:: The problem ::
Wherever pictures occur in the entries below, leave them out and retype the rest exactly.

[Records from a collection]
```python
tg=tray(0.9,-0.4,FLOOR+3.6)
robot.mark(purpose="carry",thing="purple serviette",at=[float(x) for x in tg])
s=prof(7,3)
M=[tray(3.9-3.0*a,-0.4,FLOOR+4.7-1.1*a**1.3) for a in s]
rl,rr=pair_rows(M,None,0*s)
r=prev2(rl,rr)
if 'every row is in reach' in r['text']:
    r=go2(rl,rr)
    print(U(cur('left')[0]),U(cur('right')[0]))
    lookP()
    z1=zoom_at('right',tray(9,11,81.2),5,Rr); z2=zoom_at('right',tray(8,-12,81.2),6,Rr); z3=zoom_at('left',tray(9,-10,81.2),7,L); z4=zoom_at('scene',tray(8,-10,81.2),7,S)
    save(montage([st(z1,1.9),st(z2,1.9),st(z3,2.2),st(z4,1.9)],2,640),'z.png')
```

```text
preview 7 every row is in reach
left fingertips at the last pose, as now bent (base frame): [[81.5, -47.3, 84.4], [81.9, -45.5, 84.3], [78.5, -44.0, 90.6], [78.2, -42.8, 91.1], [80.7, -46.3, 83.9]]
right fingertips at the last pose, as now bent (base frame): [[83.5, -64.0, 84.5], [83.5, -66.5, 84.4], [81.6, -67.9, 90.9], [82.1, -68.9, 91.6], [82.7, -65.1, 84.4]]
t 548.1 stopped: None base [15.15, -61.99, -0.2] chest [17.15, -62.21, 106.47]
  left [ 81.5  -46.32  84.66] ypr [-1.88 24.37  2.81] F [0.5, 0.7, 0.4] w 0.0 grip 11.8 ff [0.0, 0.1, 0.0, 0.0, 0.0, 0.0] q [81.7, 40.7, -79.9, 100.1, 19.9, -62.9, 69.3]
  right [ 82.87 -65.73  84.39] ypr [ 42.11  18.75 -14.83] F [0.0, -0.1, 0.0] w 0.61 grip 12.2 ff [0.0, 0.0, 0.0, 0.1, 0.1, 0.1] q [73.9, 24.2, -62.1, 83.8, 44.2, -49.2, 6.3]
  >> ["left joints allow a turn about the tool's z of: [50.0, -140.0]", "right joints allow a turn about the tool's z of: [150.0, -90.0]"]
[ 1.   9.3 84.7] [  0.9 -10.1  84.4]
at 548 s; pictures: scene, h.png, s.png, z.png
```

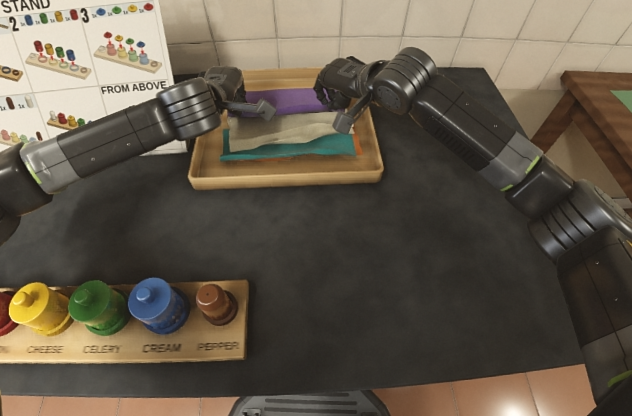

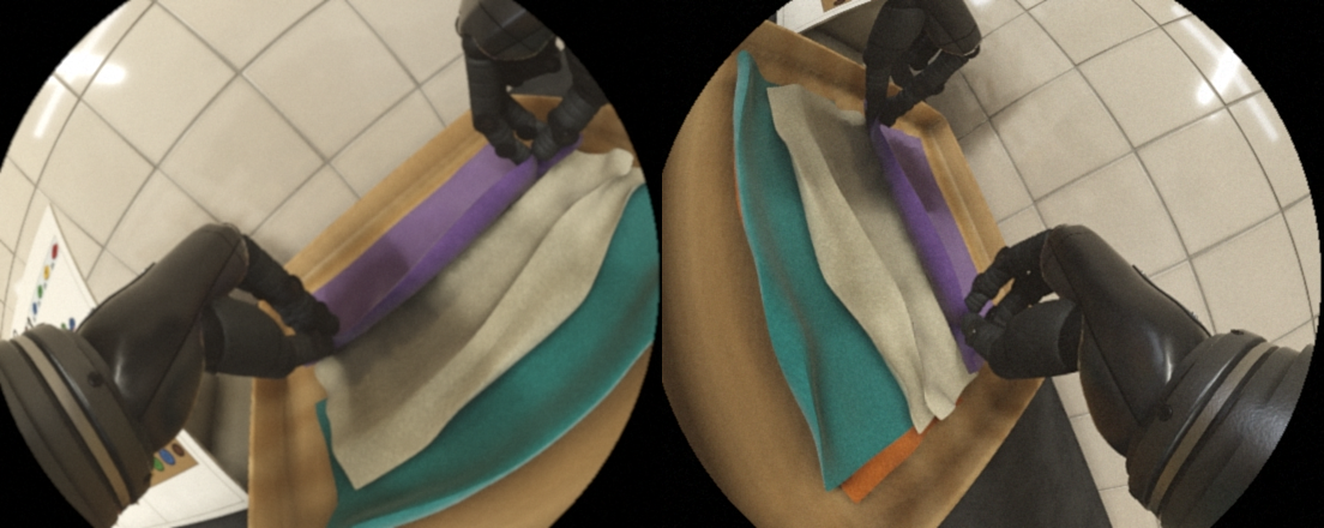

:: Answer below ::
```python
tg=tray(0.9,-0.4,FLOOR+3.6)
robot.mark(purpose="carry",thing="purple serviette",at=[float(x) for x in tg])
s=prof(7,3)
M=[tray(3.9-3.0*a,-0.4,FLOOR+4.7-1.1*a**1.3) for a in s]
rl,rr=pair_rows(M,None,0*s)
r=prev2(rl,rr)
if 'every row is in reach' in r['text']:
    r=go2(rl,rr)
    print(U(cur('left')[0]),U(cur('right')[0]))
    lookP()
    z1=zoom_at('right',tray(9,11,81.2),5,Rr); z2=zoom_at('right',tray(8,-12,81.2),6,Rr); z3=zoom_at('left',tray(9,-10,81.2),7,L); z4=zoom_at('scene',tray(8,-10,81.2),7,S)
    save(montage([st(z1,1.9),st(z2,1.9),st(z3,2.2),st(z4,1.9)],2,640),'z.png')
```

```text
preview 7 every row is in reach
left fingertips at the last pose, as now bent (base frame): [[81.5, -47.3, 84.4], [81.9, -45.5, 84.3], [78.5, -44.0, 90.6], [78.2, -42.8, 91.1], [80.7, -46.3, 83.9]]
right fingertips at the last pose, as now bent (base frame): [[83.5, -64.0, 84.5], [83.5, -66.5, 84.4], [81.6, -67.9, 90.9], [82.1, -68.9, 91.6], [82.7, -65.1, 84.4]]
t 548.1 stopped: None base [15.15, -61.99, -0.2] chest [17.15, -62.21, 106.47]
  left [ 81.5  -46.32  84.66] ypr [-1.88 24.37  2.81] F [0.5, 0.7, 0.4] w 0.0 grip 11.8 ff [0.0, 0.1, 0.0, 0.0, 0.0, 0.0] q [81.7, 40.7, -79.9, 100.1, 19.9, -62.9, 69.3]
  right [ 82.87 -65.73  84.39] ypr [ 42.11  18.75 -14.83] F [0.0, -0.1, 0.0] w 0.61 grip 12.2 ff [0.0, 0.0, 0.0, 0.1, 0.1, 0.1] q [73.9, 24.2, -62.1, 83.8, 44.2, -49.2, 6.3]
  >> ["left joints allow a turn about the tool's z of: [50.0, -140.0]", "right joints allow a turn about the tool's z of: [150.0, -90.0]"]
[ 1.   9.3 84.7] [  0.9 -10.1  84.4]
at 548 s; pictures: scene, h.png, s.png, z.png
```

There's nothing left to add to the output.